Here, we make way for ducklings

Residents in this small town have given up big-city culture, big-city paychecks, and some big-city attitudes

I live in a picturesque village on the shores of Lake Michigan. The wintertime population is no more than a few hundred hardy folks. However, when the ice thaws and the cherry trees bloom, the robins return - along with several thousand summer people. The town comes to bustling life for a few months.

Among the year-round residents are a mallard and his missus. They make their home in a charming millpond about a block off Main Street. During a cold winter, the pond freezes over, but there's always a little bit of open water near the dam. The ducks are able to dive underneath the ice and search for food. On a warm day, they can often be seen sunning themselves on the banks of the pond.

But once a day, about midafternoon, they take a stroll down the road to the coffee shop on the corner. As soon as the proprietor or a customer sees the approaching ducks, he or she grabs a handful of corn from the bowl at the end of the lunch counter and sprinkles it around on the shop's back patio.

Next to the bowl of corn is a ceramic duck with an opening in the top. I think it began life as a planter, but now it's a repository for "The Duck Fund." People drop in spare change now and then. The money is used to buy feed for the ducks.

After the mallards finish their meal, they stroll back home to the pond. Motorists behind them slow to a crawl as the ducks waddle leisurely down the center of the road. No one here would think of honking or driving around them. The ducks have the right of way.

Folks don't mind, however. Nobody is in that much of a hurry, anyway. These are the same people who might stop at the farm house down the road, pick up a peck of apples from the front porch, and leave the payment on the table.

At other times of the year, they stop at the roadside vegetable stand to buy cucumbers, lettuce, squash, or green peppers.

They weigh the produce, calculate the cost from the posted prices, and leave their money in an open metal box (making change, if necessary). On the wall at the back of the stand, there's a sign that says, "Thank you for being honest."

To cover all bases, though, the owner has posted another sign that gently reminds: "God is watching you."

Certainly there are disadvantages to living in such a small village, far from any big city. We don't get to enjoy opera or stage plays; we can't shop in glittering malls. If we want to buy something, we usually have to send away for it. We have little in the way of museums, major art exhibits, or zoos. We don't have dress-up occasions very often.

When we need the plumbing fixed or the furnace repaired, we can't call half-a-dozen contractors for competitive bids. We call the one repairman in the area and hope he has time to stop by.

By the time the cutting edge of technology reaches us, it's so dull it couldn't slice warm butter.

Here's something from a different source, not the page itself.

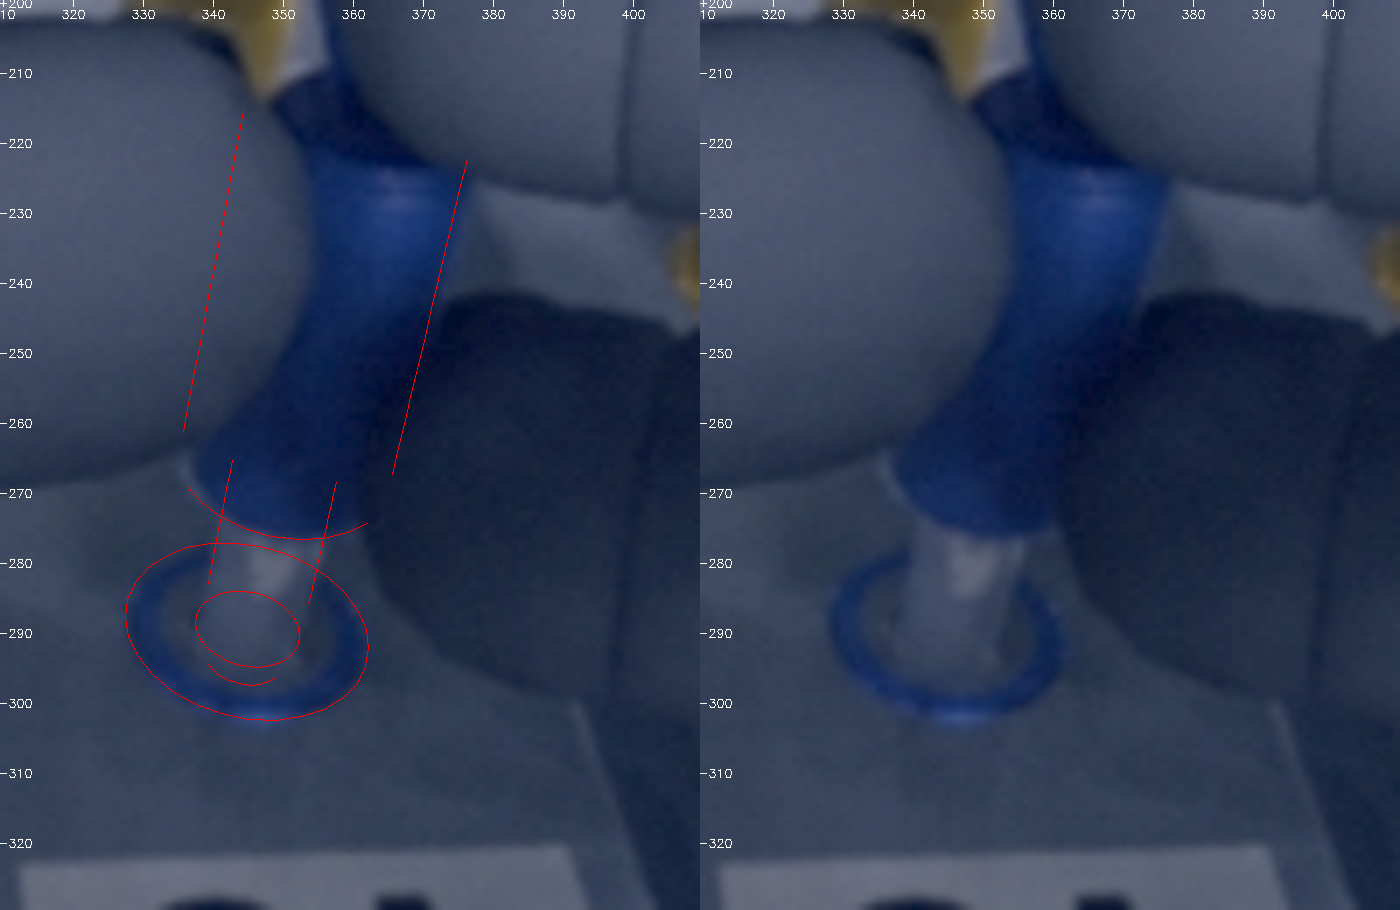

But those who live here do so by choice. Some of us discovered the area while on vacation and rearranged our lives so that we could move here permanently. Others were born here, went away to big cities for a few years, and then came back to stay. Some grew up here and never left. Many residents are retirees. Those who still work have usually taken drastic cuts in income in order to live here.

But for all of us who stayed, migrated, or returned to this beautiful place, the sacrifices are worth it.

We're willing to pay the price to live where the air is crisp and clean, the turquoise water sparkles like a field of rippling jewels, the night skies are dotted with a million stars, people say "Hello" whether or not they've met before, and the honor system works.

And where the ducks have the right of way.